Наоми не считала эти воспоминания дидактикой. Они казались ей попыткой описать трагедию — причем самым простым языком. Она решила отнести исписанные листки в каюту Кирнана, которая находилась на два яруса ниже. Здесь в раскаленном помещении — вентиляция сюда просто не добиралась, — за пишущей машинкой сидел служащий. Самого Кирнана не оказалось на месте.
Он нашел ее чуть позже на палубе. Наоми сопровождала молодого человека из Западной Австралии, поправлявшегося после ранения в легкое. Она услышала от него рассказ о детских годах и пришла к выводу, что их жизнь в Маклей была раем в сравнении с жизнью этого мальчишки. Он вырос в жуткой лачуге, кое-как сколоченной у пересохшего русла речки. Как-то раз весной, когда река разлилась, его брат и сестра утонули. Запад Австралии оказался куда более далек от цивилизации, где она выросла. Громадная территория в сочетании с жутким невежеством населения.

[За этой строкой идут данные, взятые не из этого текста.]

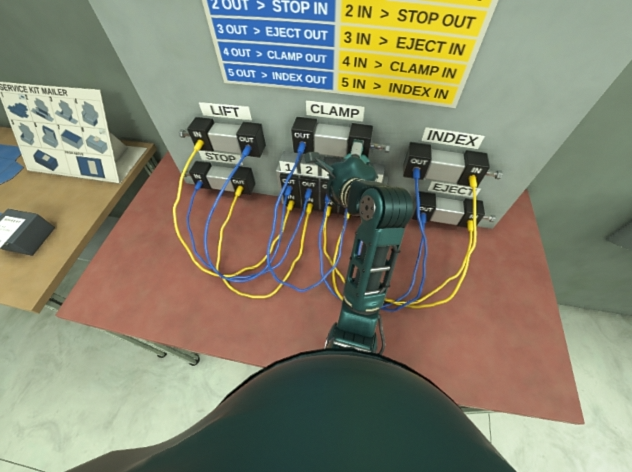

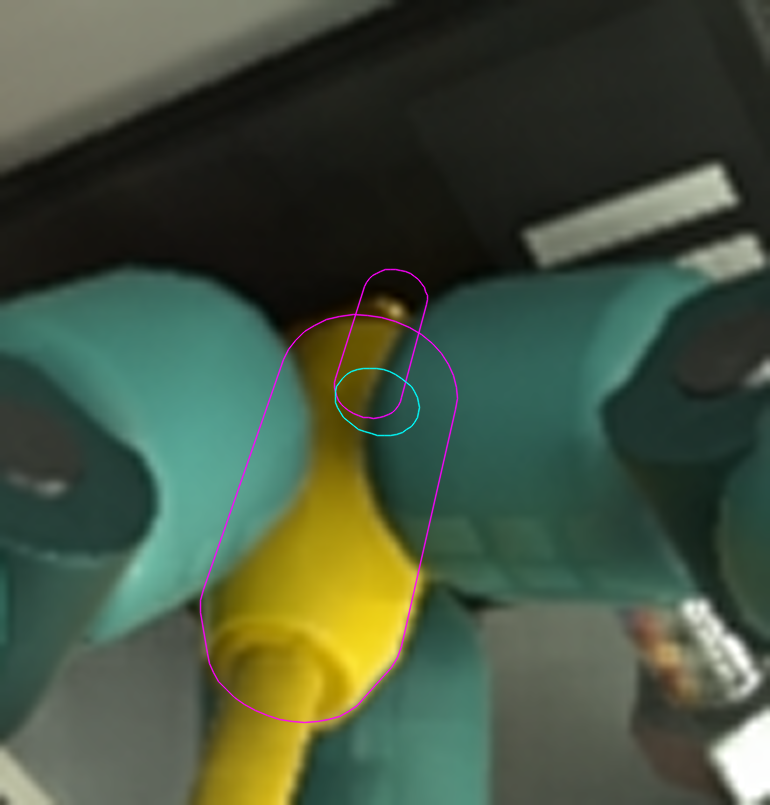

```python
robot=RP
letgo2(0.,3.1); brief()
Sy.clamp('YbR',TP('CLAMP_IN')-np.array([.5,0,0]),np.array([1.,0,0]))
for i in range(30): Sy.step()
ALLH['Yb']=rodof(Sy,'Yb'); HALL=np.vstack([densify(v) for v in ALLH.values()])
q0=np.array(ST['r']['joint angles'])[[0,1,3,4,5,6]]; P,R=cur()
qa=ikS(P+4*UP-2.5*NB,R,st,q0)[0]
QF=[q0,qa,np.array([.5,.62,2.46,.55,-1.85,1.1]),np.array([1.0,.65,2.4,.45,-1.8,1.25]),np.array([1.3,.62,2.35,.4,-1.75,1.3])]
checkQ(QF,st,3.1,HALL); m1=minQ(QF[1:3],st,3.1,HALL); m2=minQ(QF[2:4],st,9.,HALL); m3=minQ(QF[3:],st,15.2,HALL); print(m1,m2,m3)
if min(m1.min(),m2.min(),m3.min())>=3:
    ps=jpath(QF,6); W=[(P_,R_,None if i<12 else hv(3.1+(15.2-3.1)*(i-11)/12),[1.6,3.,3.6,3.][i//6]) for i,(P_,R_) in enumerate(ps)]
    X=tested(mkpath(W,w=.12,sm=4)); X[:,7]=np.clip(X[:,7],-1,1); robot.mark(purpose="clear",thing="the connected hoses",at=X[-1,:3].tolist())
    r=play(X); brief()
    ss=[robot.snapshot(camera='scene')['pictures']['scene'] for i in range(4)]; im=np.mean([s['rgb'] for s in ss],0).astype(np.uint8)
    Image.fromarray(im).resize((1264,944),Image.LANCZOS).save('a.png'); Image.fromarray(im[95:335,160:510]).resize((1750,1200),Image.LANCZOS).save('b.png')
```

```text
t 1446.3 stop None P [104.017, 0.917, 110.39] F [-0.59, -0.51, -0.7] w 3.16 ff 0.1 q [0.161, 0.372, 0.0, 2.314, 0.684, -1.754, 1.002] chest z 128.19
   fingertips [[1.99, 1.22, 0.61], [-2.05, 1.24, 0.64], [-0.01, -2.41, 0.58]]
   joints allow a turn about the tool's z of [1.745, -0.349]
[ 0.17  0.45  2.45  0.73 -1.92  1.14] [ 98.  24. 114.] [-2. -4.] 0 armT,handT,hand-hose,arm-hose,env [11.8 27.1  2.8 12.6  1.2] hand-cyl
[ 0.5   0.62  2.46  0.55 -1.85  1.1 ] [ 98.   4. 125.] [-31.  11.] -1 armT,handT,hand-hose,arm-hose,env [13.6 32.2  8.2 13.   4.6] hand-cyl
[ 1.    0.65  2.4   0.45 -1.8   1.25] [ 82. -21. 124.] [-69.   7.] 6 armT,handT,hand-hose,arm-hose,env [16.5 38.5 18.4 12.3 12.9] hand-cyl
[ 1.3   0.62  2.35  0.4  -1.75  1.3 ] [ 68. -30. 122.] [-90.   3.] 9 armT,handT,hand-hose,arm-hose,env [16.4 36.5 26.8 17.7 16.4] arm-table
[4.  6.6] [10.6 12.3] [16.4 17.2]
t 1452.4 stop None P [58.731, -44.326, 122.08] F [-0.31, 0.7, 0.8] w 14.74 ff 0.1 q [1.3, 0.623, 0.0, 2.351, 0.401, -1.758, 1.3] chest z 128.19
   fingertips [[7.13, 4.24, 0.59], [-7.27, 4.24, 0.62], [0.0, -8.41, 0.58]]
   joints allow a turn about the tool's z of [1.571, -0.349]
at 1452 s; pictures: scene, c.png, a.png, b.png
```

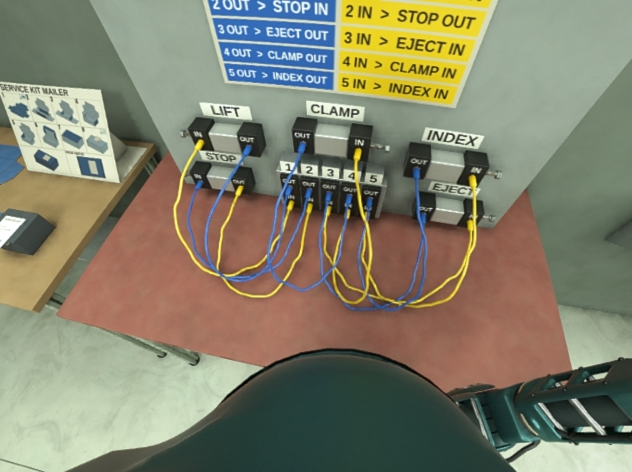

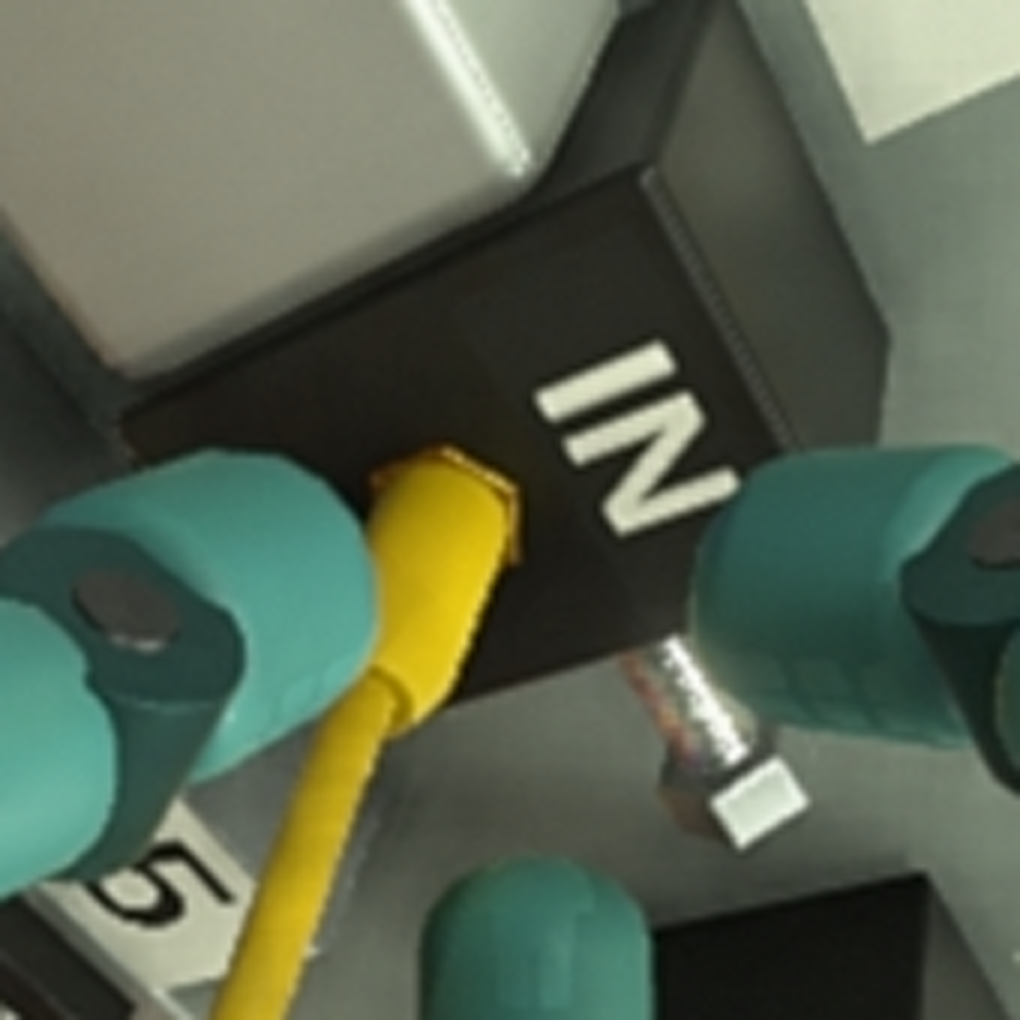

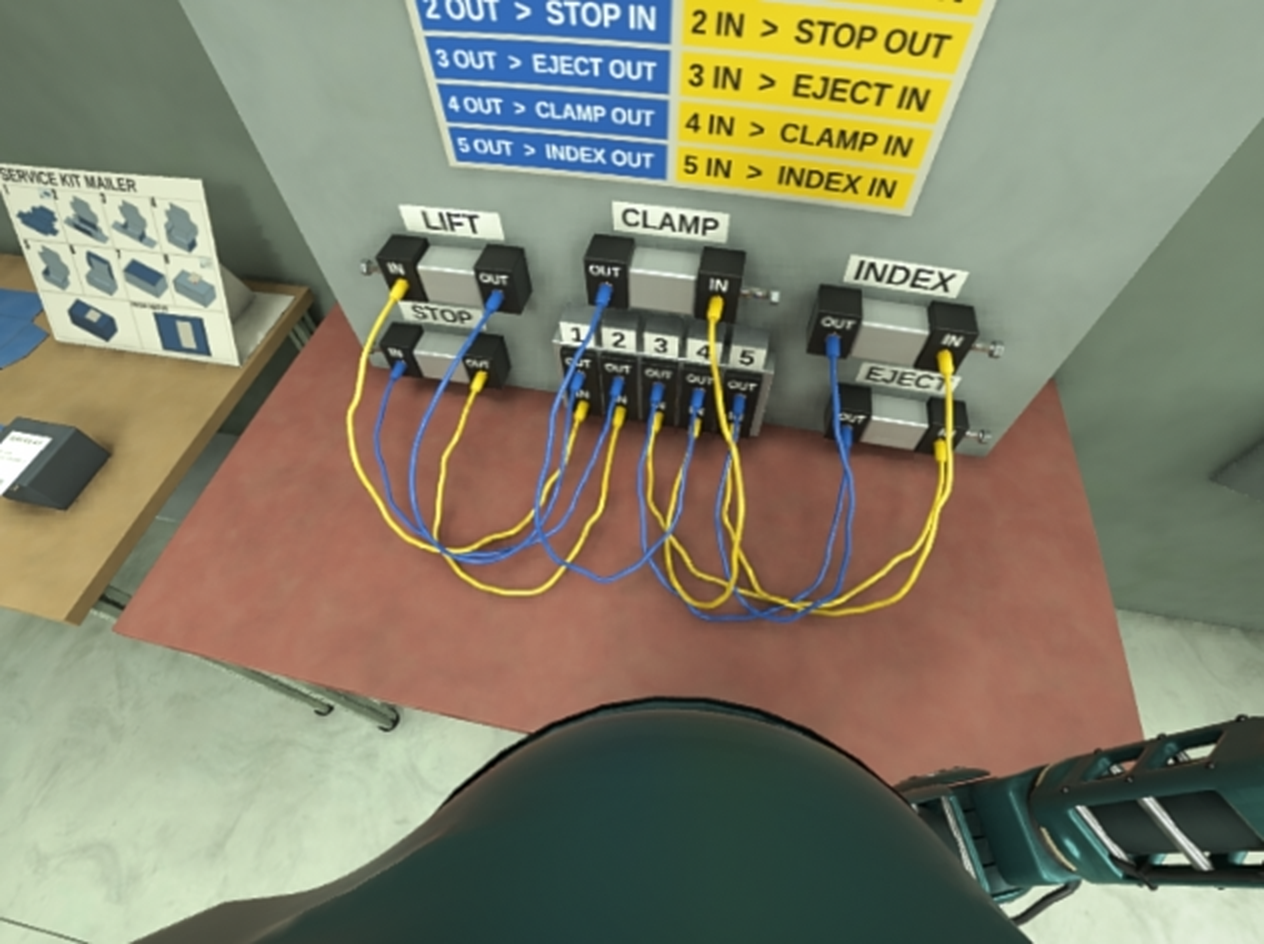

Наоми предложила ему присесть на пристроенную к переборке скамеечку. И тут с группой санитаров на дежурство вышел Кирнан. Остановившись и прервав разговор, он быстро заговорил:
— Я прочел, что вы написали. Как раз то, что нужно. — И ваш рассказ принесет куда больше пользы, чем десяток проповедей или сотня часовых по всему кораблю.
— А как насчет обвинений в адрес генералов?
— Оставим как есть. Старшие офицеры после публикации наверняка возмутятся.
Наоми хотела было ему сказать, что на что-то большее, чем такой очерк, она неспособна. Но в то же время она уже подцепила бациллу литературного тщеславия.